Redox‐Active Organic Matter in a Boreal Peatland Demonstrates Resistance to Global Climate Change

Redox-active organic matter (RAOM) reduction is an important control on carbon cycling in boreal peatlands, suppressing methane production via its energetic favorability. However, the effects of global climate change drivers-notably, warming and elevated atmospheric carbon dioxide (CO₂)-on the relationship between RAOM and production of greenhouse gases remains unknown, constituting an important knowledge gap. Here, we leveraged an experimental boreal peatland in northern Minnesota (USA) that has been subjected to a gradient of warming (+0 to +9°C) and elevated CO₂ (+500 ppm) for almost 10 years.
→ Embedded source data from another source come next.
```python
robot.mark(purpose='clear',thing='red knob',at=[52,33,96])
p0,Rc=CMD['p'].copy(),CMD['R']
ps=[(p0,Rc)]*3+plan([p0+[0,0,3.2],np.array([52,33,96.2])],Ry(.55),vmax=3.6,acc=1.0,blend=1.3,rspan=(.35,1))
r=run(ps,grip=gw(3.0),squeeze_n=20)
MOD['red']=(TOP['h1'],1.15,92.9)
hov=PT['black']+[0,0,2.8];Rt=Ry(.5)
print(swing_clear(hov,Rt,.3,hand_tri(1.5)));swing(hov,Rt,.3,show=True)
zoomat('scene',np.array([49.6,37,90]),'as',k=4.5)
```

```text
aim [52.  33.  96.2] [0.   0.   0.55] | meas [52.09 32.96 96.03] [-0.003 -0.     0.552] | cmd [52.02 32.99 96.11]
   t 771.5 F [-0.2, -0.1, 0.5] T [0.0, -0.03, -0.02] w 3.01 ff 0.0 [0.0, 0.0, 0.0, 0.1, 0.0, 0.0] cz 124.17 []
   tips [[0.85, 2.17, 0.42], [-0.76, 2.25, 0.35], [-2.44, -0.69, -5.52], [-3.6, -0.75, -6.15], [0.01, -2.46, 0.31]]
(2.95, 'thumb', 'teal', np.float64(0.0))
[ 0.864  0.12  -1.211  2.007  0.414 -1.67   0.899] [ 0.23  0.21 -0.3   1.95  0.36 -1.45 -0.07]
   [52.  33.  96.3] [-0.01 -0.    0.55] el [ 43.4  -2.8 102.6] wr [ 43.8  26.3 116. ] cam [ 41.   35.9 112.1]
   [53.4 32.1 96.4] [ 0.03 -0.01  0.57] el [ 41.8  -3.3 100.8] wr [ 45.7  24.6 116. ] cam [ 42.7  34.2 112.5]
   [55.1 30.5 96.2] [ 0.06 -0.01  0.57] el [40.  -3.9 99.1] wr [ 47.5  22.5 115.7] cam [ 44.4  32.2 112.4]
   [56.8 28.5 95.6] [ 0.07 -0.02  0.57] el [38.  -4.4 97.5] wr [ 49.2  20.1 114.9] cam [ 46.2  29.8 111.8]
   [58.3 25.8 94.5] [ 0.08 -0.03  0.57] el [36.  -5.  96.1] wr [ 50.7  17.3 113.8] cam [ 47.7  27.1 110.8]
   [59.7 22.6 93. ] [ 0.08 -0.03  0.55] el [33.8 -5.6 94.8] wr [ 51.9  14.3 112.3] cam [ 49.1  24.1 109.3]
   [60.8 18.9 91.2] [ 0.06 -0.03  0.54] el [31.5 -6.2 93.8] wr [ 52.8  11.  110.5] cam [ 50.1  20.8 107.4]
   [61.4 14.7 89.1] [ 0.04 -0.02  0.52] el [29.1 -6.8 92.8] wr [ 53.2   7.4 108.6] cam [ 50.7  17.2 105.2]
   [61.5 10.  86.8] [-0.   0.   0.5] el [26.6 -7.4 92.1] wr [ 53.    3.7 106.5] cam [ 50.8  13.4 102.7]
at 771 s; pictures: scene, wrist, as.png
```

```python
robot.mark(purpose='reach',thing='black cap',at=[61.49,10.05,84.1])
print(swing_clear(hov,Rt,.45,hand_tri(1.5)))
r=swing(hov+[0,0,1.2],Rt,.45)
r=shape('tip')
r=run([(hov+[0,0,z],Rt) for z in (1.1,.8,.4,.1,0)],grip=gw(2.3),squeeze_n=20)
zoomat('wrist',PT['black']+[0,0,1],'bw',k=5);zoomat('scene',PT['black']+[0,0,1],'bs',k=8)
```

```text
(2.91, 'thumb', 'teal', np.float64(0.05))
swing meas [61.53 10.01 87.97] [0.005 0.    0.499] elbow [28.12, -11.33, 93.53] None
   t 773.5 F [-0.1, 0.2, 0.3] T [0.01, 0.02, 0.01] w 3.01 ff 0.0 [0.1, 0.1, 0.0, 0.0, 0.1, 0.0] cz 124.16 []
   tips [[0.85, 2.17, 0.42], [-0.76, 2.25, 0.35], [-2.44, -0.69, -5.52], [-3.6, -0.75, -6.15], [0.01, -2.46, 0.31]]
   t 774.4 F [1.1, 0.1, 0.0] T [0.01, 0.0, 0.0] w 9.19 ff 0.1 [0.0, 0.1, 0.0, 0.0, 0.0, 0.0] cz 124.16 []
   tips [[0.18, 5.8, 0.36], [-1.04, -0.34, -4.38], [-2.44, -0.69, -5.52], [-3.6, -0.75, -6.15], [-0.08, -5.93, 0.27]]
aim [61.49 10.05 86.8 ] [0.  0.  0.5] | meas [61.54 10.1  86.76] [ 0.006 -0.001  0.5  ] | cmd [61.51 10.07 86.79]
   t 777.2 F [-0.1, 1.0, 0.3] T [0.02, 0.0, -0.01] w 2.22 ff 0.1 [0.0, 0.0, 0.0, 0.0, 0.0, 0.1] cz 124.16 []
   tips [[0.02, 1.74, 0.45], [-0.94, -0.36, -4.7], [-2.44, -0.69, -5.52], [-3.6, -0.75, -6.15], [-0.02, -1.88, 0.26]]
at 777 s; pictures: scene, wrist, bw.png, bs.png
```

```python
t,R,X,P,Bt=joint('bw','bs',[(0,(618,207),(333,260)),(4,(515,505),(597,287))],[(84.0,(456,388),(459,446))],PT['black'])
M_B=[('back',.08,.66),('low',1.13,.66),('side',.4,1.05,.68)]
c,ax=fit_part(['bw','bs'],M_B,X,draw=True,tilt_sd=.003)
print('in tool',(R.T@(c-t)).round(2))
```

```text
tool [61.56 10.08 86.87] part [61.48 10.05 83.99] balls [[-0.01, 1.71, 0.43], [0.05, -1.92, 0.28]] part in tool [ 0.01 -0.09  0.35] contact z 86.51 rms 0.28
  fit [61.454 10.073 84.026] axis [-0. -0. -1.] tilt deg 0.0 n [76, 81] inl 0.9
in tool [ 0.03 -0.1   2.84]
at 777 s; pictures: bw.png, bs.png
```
To understand in situ effects of field treatments on RAOM, we equilibrated a homogenized peat substrate and peat from the bog along the depth profile for 1 month in the field. Elevated CO₂ did not have a significant effect on RAOM reduction (p > 0.05) in either peat type. Increased experimental temperatures stimulated RAOM reduction in the homogenized peat substrate (p < 0.05), but there were no effects of warming on RAOM reduction in peat from the bog (p > 0.05). To better understand indirect effects of the treatments, we also measured the potential for RAOM reduction in peat from each treatment under standardized laboratory conditions. The amount of reduced RAOM was variable at 10-20 cm (~15-70 μmoles e^-/g dw peat) and there were no clear patterns of warming or elevated CO₂ effects on RAOM reduction. We compared these findings to measurements conducted in 2016 and found similar microbial processing of the RAOM pool among treatments and a slight decrease in potential RAOM pools over time at three depths (10-20 cm p = 0.60; 75-100 cm and 175-200 cm p < 0.05). Collectively, our findings suggest an unexpected conclusion: peatland RAOM reduction may be resistant to warming and elevated atmospheric CO₂.